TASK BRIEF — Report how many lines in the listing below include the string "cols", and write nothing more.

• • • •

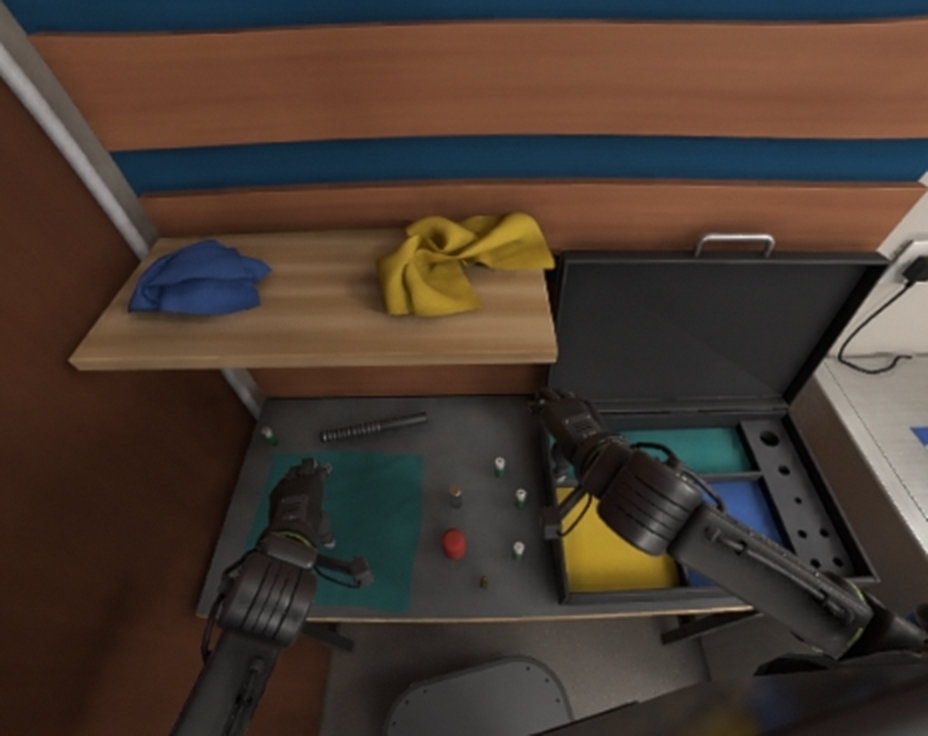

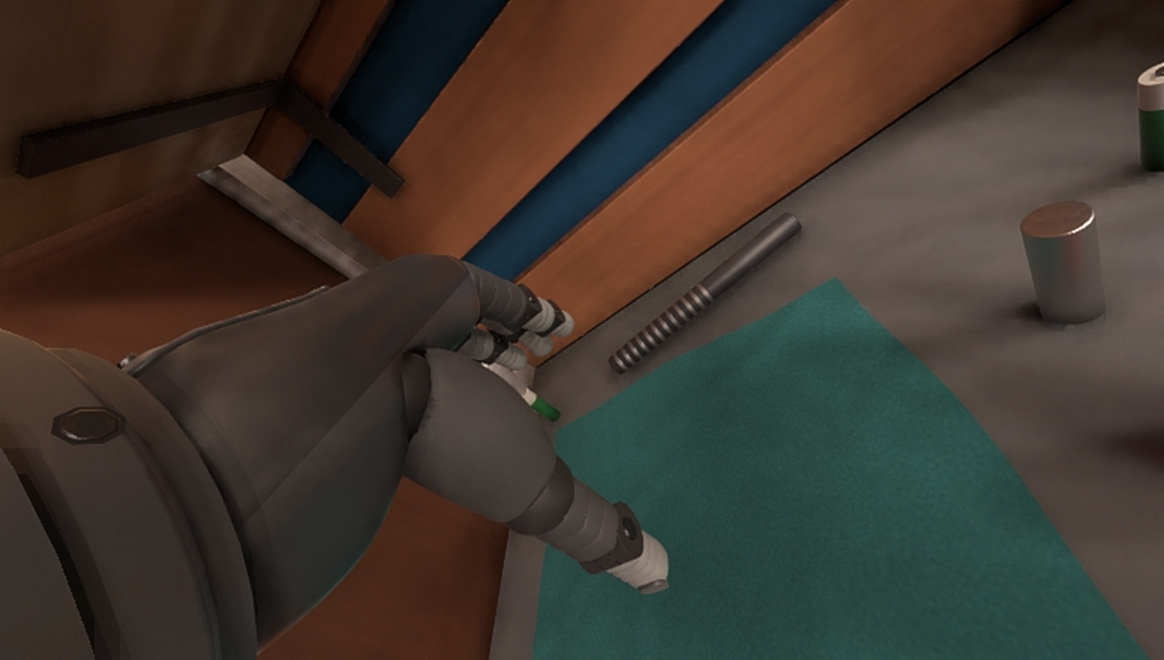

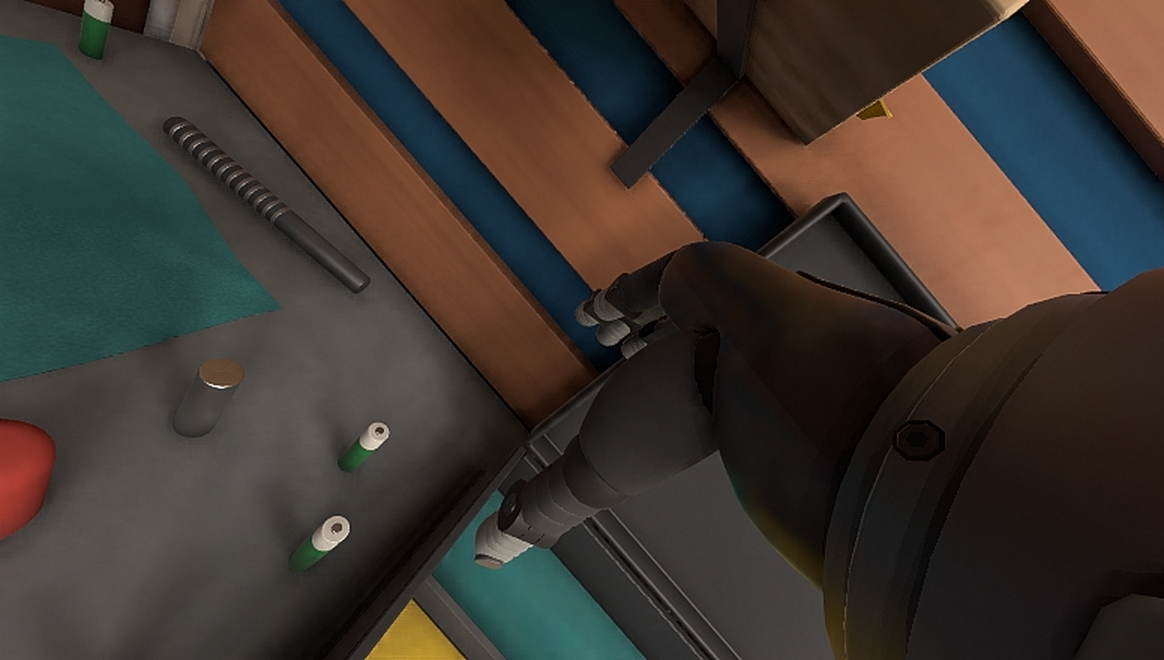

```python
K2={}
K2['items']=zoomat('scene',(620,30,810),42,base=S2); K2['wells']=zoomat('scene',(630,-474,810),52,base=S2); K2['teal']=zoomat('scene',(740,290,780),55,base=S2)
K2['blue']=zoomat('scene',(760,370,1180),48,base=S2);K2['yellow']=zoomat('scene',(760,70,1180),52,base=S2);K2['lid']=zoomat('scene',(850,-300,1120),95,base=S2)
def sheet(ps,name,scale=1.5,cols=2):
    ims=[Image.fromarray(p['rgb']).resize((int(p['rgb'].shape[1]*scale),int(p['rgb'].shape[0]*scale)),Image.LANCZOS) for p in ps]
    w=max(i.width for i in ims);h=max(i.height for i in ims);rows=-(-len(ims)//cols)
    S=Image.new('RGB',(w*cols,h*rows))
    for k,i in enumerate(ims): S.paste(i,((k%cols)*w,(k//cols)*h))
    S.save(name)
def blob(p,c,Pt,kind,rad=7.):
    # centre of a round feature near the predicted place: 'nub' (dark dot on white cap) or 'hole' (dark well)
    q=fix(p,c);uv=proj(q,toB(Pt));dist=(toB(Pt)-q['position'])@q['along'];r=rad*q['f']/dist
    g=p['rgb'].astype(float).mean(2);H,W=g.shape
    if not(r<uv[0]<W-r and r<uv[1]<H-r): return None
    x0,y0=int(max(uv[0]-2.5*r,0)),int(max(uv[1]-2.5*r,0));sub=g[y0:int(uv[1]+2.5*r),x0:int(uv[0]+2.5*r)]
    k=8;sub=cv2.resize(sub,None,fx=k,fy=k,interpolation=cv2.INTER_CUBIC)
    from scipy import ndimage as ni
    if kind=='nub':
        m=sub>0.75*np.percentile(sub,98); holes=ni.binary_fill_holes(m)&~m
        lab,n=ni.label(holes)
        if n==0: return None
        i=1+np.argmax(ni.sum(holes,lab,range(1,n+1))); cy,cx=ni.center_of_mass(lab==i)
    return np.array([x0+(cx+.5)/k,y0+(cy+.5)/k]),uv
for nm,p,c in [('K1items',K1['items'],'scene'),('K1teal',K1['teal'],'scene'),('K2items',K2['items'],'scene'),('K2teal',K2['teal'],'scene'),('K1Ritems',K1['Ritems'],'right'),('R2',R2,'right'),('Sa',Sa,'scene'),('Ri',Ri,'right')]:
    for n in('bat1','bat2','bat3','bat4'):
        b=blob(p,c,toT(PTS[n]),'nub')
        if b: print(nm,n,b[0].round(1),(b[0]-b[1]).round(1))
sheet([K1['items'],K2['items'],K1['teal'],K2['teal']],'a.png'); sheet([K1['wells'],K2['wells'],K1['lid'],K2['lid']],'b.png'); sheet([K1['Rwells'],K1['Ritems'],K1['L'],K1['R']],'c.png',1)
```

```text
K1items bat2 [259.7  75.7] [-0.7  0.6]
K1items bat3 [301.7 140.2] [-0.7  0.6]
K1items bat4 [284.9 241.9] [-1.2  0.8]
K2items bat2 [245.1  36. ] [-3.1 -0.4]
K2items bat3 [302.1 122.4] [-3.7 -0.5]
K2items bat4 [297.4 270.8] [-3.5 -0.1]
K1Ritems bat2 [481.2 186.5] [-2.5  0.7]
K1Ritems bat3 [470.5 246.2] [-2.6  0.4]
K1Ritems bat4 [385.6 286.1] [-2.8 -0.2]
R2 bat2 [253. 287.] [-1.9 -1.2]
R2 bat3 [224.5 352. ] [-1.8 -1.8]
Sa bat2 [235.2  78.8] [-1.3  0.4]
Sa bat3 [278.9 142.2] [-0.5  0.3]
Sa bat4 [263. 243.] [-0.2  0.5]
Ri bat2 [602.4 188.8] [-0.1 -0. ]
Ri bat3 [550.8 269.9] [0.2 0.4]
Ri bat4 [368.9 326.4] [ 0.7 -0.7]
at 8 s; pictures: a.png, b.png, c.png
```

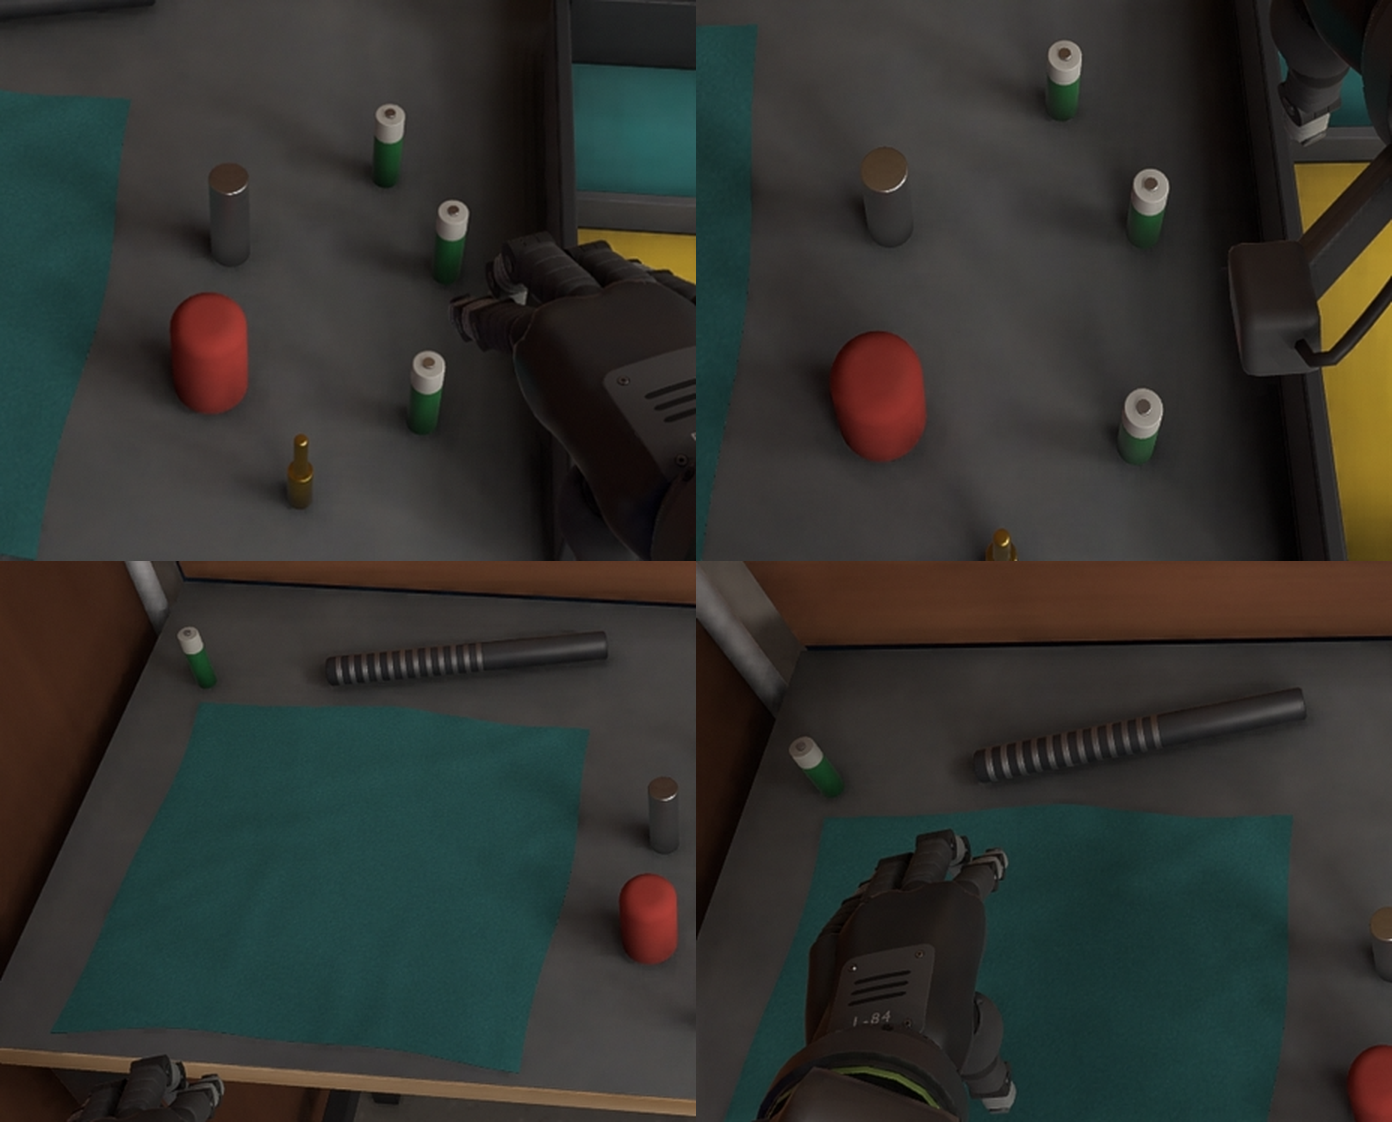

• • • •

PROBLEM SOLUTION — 4